Я подошёл, обнял его крепко, по-настоящему. Он расслабился не сразу, но я почувствовал, как со вздохом его плечи немного опустились. Ис вернулся.
— Пойдём, подберём тебе спальню, — предложил я, отступив в сторону.
Мы медленно поднялись по лестнице, а он всё осматривался, как будто не верил, что этот дом принадлежит лее — и при этом здесь нет ни криков, ни кнута, ни унижений. Только тепло и запах выпечки со стороны кухни. Да я и сам едва в это поверил. Что уж там.
— Томрин, — подал он голос, — я слышал, что лея Таша — одна из самых жестоких. Даже моя прежняя хозяйка её побаивалась. Говорила, что она молодая, но совершенно без тормозов.
— Тебе повезло, братец, — усмехнулся я. — Сейчас Таша совсем не такая.
— Но была? — он уставился на меня.
Я кивнул. — Была. Но тебе не стоит переживать.
— Как ты можешь так спокойно об этом говорить? — с подозрением прищурился он. — Если она всю жизнь была кошмаром, с чего ты решил, что всё изменилось?

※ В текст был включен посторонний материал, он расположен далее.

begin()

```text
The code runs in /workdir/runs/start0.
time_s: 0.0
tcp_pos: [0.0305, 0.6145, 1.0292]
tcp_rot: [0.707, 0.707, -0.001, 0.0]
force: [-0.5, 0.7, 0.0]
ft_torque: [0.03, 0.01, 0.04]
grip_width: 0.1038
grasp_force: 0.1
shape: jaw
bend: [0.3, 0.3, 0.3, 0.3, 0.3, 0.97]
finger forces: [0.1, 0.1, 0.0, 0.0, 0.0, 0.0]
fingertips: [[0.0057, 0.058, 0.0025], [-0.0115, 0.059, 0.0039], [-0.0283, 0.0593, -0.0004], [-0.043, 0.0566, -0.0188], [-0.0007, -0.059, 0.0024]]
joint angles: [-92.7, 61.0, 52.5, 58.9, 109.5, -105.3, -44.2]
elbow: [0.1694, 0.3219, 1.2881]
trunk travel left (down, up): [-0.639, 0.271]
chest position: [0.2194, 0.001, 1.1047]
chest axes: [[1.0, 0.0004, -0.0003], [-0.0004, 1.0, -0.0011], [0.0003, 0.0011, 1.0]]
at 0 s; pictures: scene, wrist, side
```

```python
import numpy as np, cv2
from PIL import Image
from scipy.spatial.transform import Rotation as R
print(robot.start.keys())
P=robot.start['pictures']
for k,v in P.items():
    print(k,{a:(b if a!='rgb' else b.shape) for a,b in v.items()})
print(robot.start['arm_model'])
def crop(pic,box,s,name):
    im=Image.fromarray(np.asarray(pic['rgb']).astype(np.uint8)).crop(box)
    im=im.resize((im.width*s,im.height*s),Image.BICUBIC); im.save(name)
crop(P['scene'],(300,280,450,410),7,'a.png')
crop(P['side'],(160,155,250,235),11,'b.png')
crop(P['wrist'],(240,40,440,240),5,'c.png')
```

— Я просто знаю, — тихо ответил я. Слишком многое изменилось в её взгляде. В её прикосновениях. В словах, которые она никогда бы не произнесла прежде.
— Что ты знаешь, Томрин? — раздался голос за спиной, и я напрягся.
Кайрен стоял в дверях, облокотившись о косяк. Как обычно с тенью презрения на губах.
— Может, хочешь поделиться со всеми своим знанием? — продолжил он холодно. — Или только для брата приберёг?
— Тебе-то что? — рыкнул я. — Ты как считал её монстром, так и продолжаешь.
— Потому что я не слеп, — прищурился он. — И в отличие от тебя, не заблуждаюсь. Она — лея. Всё остальное — иллюзия.
— Ты ошибаешься, Кайрен. Она меняется.
— Ага, конечно, — он усмехнулся. — Пока не надоест. Пока не ударит снова. Пока её «милость» не решит, что достаточно быть покладистой кошечкой и не захочет поиграть в настоящую хищницу снова.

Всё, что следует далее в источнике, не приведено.